Embora não fosse favorável a intervenção direta no Apipé, Balsadúa fez uma ousada sugestão de uma construção de um canal que pudesse criar um desvio para que assim fosse evitada a passagem das embarcações pelo salto:

La apertura del Canal entre Trinchera San Miguel, lago Ú-bera y el Pueblo de Ituizaingó producirá estos tres benefícios:

1º Reducir é la cuarta parte, á veinte kilómetros, la distancia de ochenta kilómetros que recorren hoy los barcos contorneando el Rincón de Santa María.

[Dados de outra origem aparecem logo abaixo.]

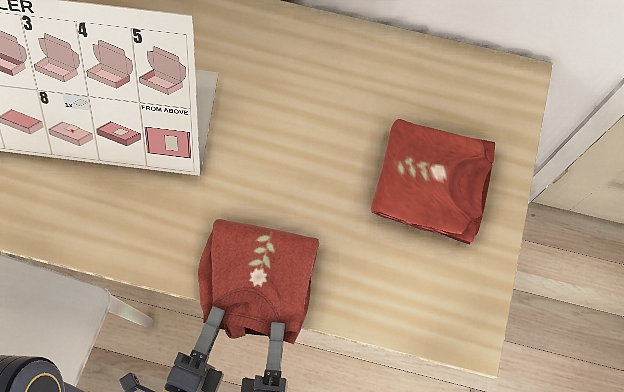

2º Evitar los peligros que ofrece el paso de los Rápidos del Carayá y del Apipé, especialmente en las épocas de bajante, en cuyo paraje la violencia de la corriente es tan grande que la rotura de la cadena del timón, la detención de la máquina, ó una mala guiñada, estrellarían el vapor contra las rocas de la islã de los Pájaros. 342

A domesticação do Apipé era de fundamental importância para o exercício do processo civilizatório em Misiones. Para os viajantes, a intervenção humana no salto se daria de duas formas: pela via da intervenção direta, eliminando as restingas que atrapalhavam a navegação do Paraná, ou pelo emprego de vapores mais potentes que pudessem transpassar o obstáculo sem maiores problemas. A questão central residia na problemática da dominação do salto. Nesse sentido, a valorização da natureza misionera como um componente civilizador era válida apenas através da intervenção humana. De acordo com uma perspectiva utilitarista, a natureza era vista como civilizadora na medida em que pudesse facilitar a incursão da civilização e pudesse prover o homem de riquezas.